As antidote to the worst of this abuse sampling theory informs how data is to be assembled, processed and interpreted, entirely free of what it ‘means’. Data informs a researcher or subject analyst to the extent that the collection design faithfully reflects the research designs as conveyed to the statistician responsible for it and its implementation. Things go wrong – disastrously for the reputation of otherwise respectable branches of science – when the statistical artifice is mistaken for epistemic fact. Eysenck’s use of quantitative genetics to derive an organic theory comes unstuck because the quantitative givens (regression, correlates .. ) are treated as the elements of a theory of heritability, whereas they take meaning irrevocably in a statistical frame. He mishandles statistics badly in the course of imparting authority to a tendentious opinion. A reappraisal of the evidence correctly employing the statistical constructs gives strong evidence conducive to doubt in relation to his primary hypothesis.

References

Singh, S., Advanced Sampling Theory with Applications, Kluwer, 2004

Matthews, R. A. J., Facts versus Factions: the use and abuse of subjectivity in scientific research, The European Science and Environment Forum, Cambridge, 1998

Velden, M., Vexed Variations, Review of Intelligence, by Hans J. Eysenck, in the Times Literary Supplement, April 16 1999.

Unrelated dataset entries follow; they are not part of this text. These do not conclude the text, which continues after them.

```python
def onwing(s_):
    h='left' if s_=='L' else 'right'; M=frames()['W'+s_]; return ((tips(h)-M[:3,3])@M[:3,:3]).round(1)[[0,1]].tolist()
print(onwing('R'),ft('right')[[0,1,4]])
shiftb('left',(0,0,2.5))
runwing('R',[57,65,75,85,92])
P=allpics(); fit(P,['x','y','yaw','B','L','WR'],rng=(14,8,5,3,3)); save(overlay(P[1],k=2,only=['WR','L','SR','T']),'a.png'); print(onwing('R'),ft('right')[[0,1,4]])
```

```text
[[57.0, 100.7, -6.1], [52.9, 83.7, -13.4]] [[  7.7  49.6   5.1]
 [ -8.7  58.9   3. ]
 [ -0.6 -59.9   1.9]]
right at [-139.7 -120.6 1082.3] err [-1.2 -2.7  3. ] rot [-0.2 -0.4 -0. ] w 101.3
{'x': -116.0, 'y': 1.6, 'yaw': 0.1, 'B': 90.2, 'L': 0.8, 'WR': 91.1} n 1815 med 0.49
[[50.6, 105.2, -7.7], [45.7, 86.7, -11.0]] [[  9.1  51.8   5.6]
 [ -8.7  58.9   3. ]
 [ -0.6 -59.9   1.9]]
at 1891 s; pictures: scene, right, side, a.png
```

Lindley, D. V., Seeing and doing: the Concept of Causality, International Statistical Review (2000), 70,2 191-214

Quaresma Goncalves, S. P., A Brave New World, Q2004, Mainz, May 2004

[1] But for the other side of the picture See: Quaresma, ‘These options [filtering incorrect records or their translations to other codes] must be presented to the statisticians responsible for data production and who should choose which solution to adopt. Data ownership is always respected and ensured, and the data analyst role is only to help and assist statisticians along the process.’